Cereal prices rose by 0.8 per cent, with drought in parts of the United States and forecasts of below-average rainfall in Australia tightening the outlook. The geopolitical picture has compounded matters. The FAO singled out the effective closure of the Strait of Hormuz, the strategic shipping lane that handles a substantial share of the world’s energy and fertiliser trade, as a key factor pushing up fertiliser costs. Farmers are now expected to scale back wheat plantings in 2026 in favour of crops requiring less fertiliser, a shift that threatens to lock in higher grain prices well beyond this year’s harvest.

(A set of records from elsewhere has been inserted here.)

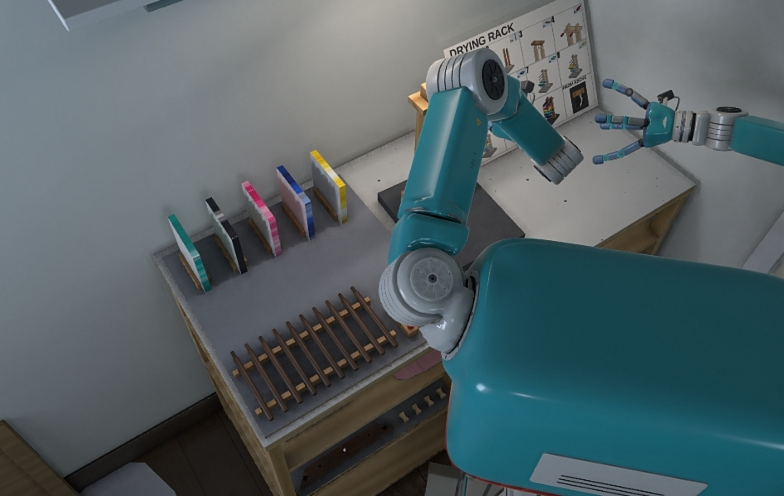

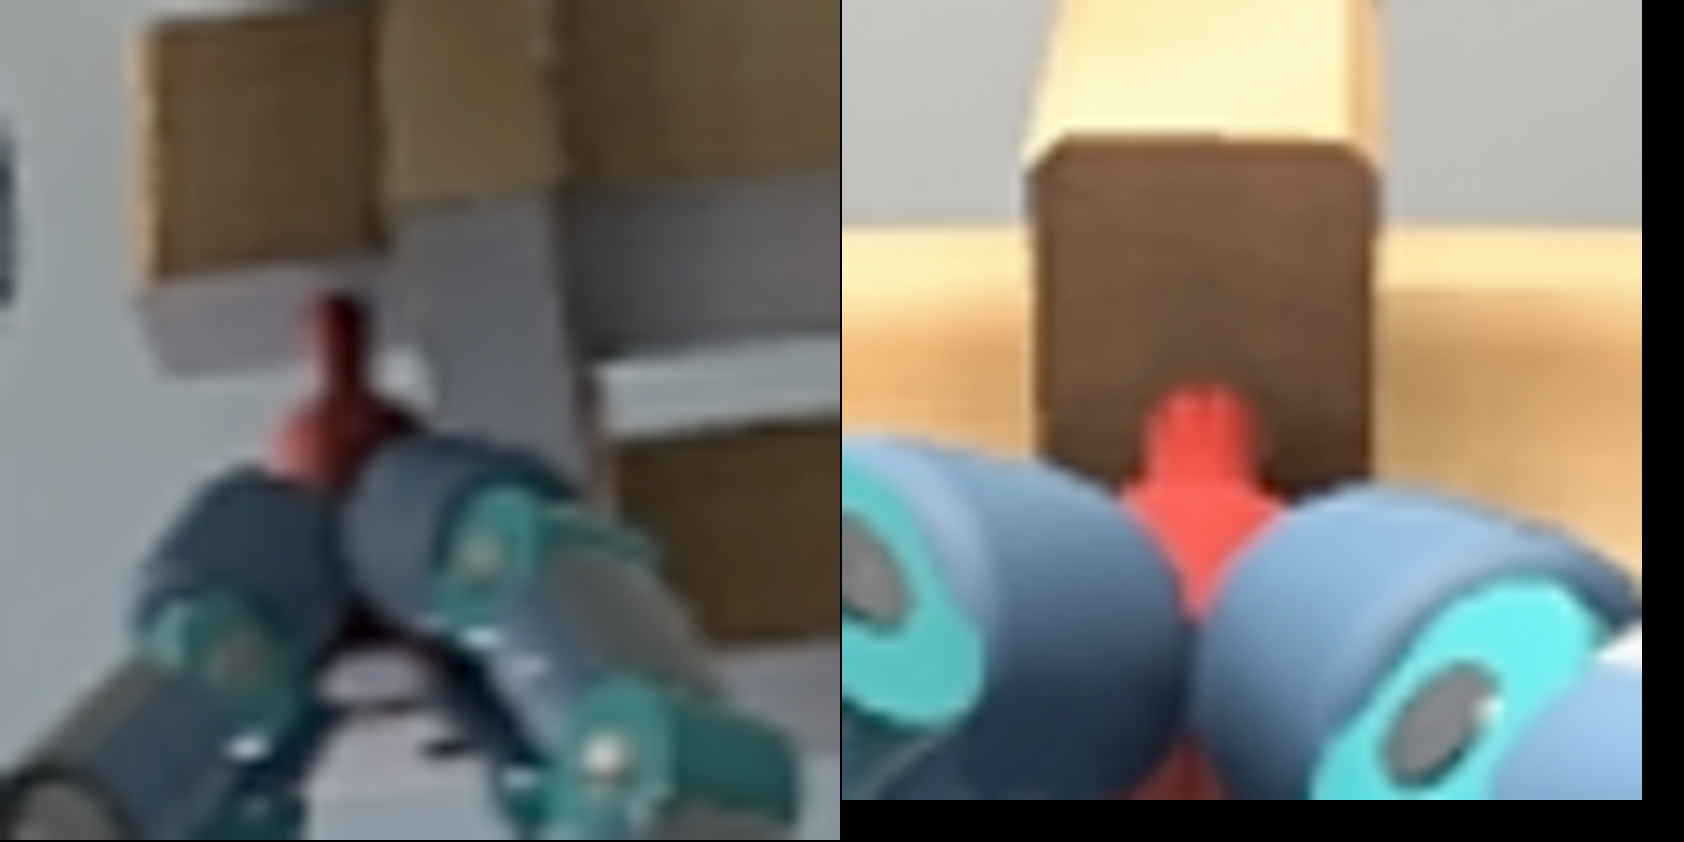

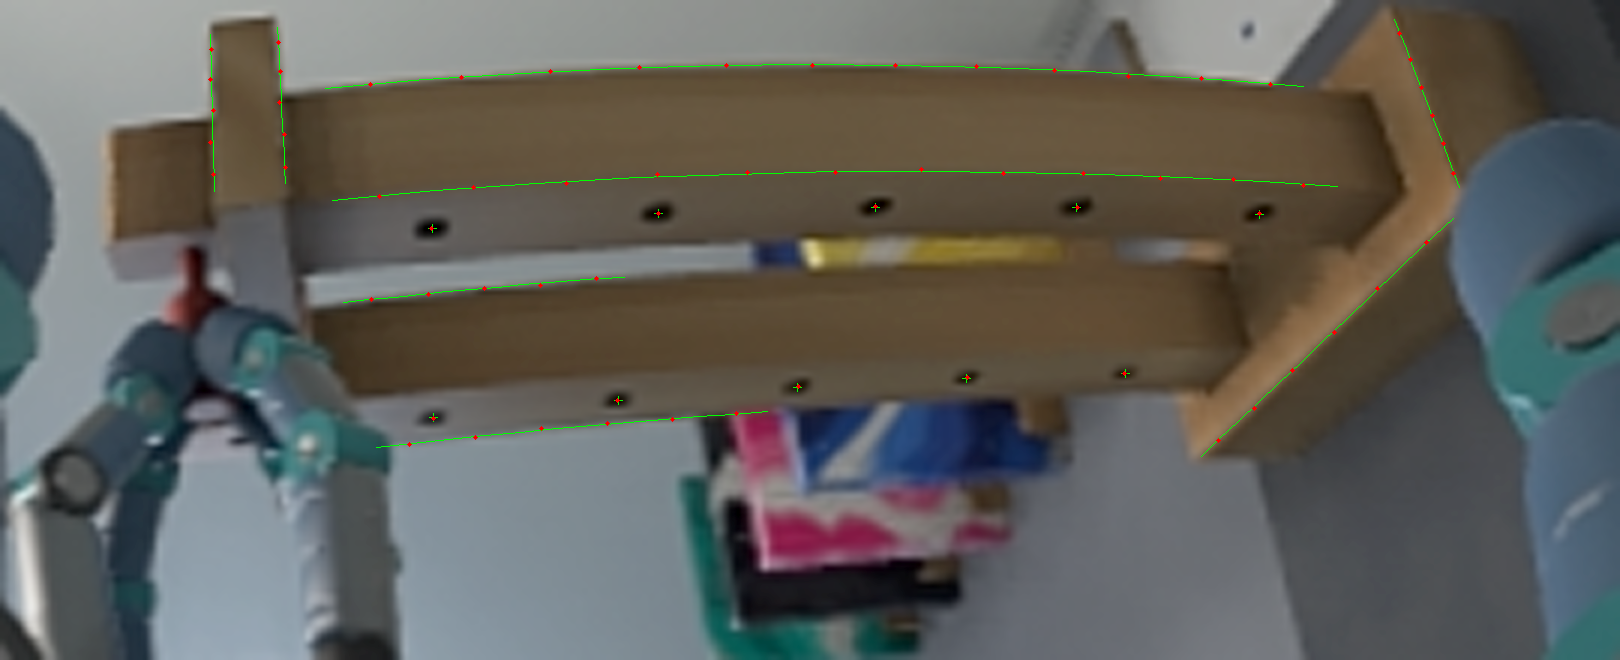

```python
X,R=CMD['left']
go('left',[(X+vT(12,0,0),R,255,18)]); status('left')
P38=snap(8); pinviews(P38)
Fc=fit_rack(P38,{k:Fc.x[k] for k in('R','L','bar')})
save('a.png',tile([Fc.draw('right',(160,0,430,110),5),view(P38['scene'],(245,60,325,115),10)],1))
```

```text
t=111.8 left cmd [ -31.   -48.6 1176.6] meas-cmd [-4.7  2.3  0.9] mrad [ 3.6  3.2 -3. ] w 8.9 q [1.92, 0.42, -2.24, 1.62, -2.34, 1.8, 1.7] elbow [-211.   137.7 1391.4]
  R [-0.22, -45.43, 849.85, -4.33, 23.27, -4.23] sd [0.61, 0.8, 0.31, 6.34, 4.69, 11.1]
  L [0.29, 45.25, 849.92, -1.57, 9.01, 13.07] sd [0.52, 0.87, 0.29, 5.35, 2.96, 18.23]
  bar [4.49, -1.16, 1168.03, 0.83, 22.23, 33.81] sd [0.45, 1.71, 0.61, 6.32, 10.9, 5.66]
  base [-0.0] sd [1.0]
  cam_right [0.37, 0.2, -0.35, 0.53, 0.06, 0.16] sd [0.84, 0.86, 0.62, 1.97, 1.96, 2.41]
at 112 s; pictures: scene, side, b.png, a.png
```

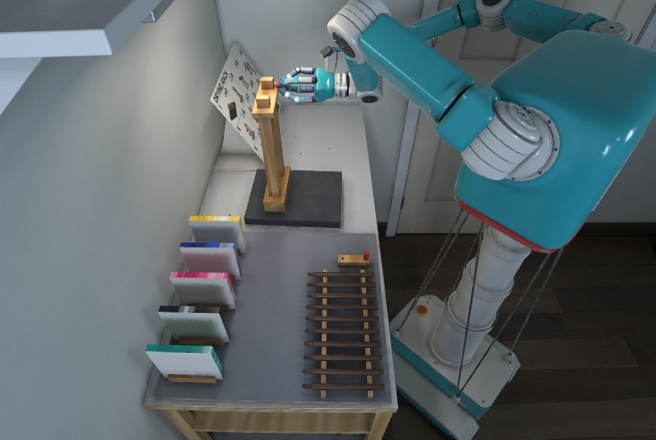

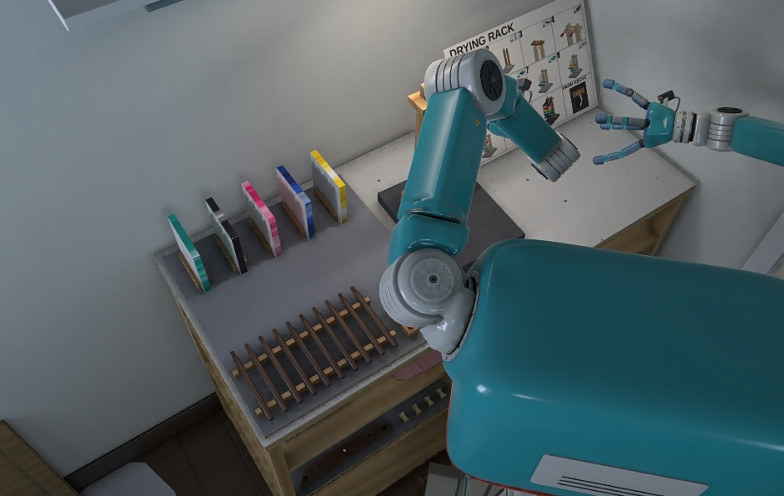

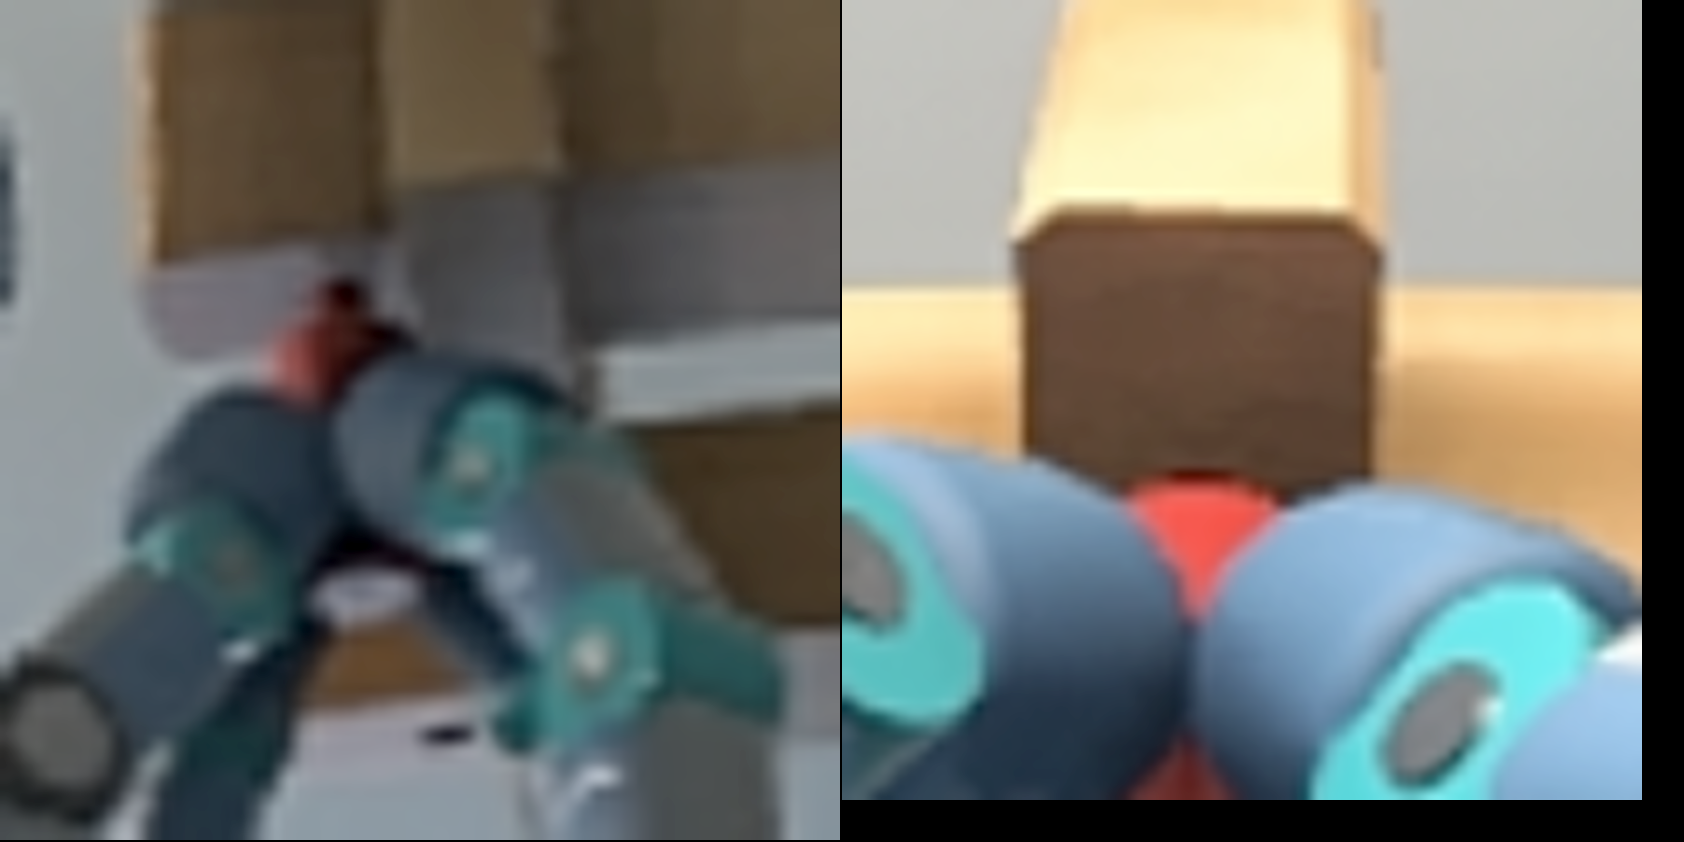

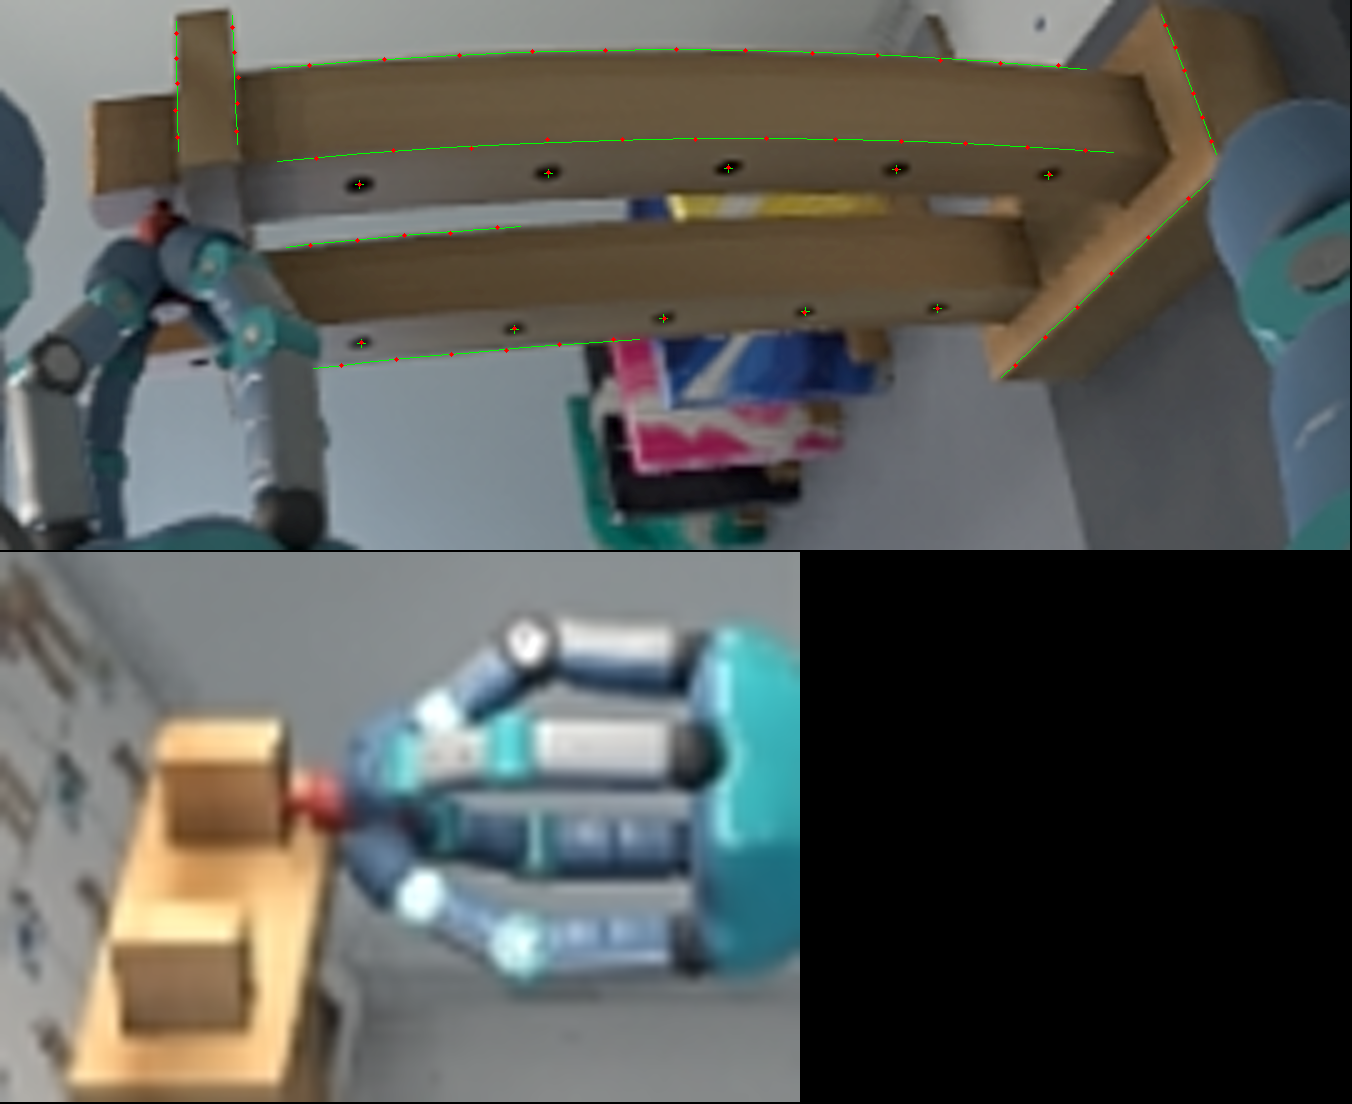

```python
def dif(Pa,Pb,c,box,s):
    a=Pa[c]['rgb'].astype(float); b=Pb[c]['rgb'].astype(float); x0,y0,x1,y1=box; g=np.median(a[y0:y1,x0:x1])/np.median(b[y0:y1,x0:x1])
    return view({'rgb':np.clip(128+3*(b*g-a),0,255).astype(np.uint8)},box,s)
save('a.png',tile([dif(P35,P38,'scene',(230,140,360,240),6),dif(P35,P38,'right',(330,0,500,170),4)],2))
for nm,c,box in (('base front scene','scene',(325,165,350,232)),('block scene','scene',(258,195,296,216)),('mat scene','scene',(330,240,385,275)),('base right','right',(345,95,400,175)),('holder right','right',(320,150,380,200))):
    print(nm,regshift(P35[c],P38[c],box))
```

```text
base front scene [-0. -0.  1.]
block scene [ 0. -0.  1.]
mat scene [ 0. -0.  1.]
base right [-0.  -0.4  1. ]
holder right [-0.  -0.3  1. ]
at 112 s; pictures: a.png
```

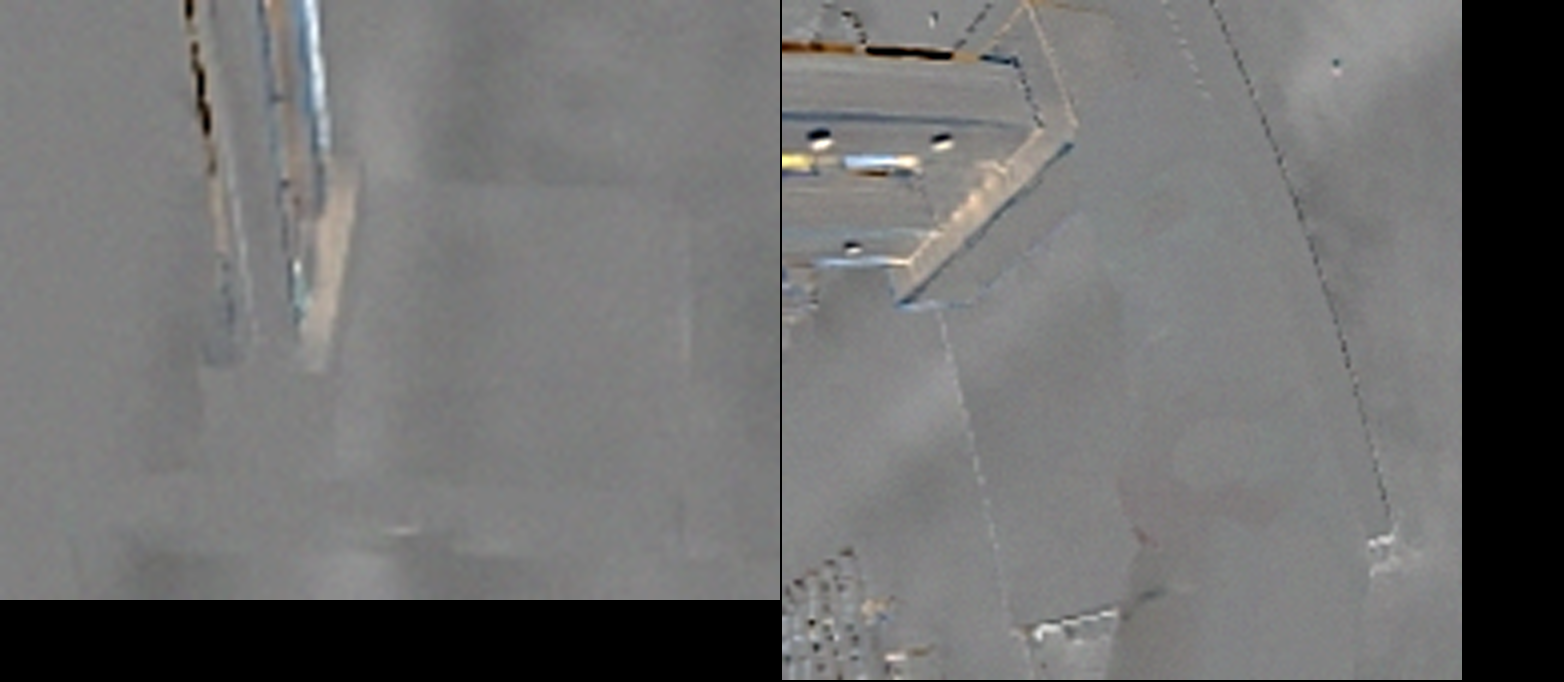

Meat prices climbed by 1.2 per cent, with bovine meat reaching a new record high, an unwelcome development for the UK’s restaurant trade and butchers’ shops, which have already weathered relentless beef price inflation over the past 18 months.

There were two bright spots in the data. Dairy prices slipped by 1.1 per cent on the back of softer butter and cheese quotations, helped by plentiful milk supplies across the European Union. Sugar prices plunged by 4.7 per cent, the most striking move in either direction, as ample supplies in the current season, stronger production prospects in China and Thailand, and a favourable start to Brazil’s harvest in its southern growing regions weighed on the market.

For SME owners, the signal is mixed but the direction of travel is clear. With three months of consecutive rises now on the board, and with Middle East tensions showing no sign of easing, the assumption inside boardrooms across British food and drink will be that costs are heading north for the remainder of the year. Forward-buying, contract renegotiation and a hard look at menu engineering and product reformulation are likely to climb back up the agenda.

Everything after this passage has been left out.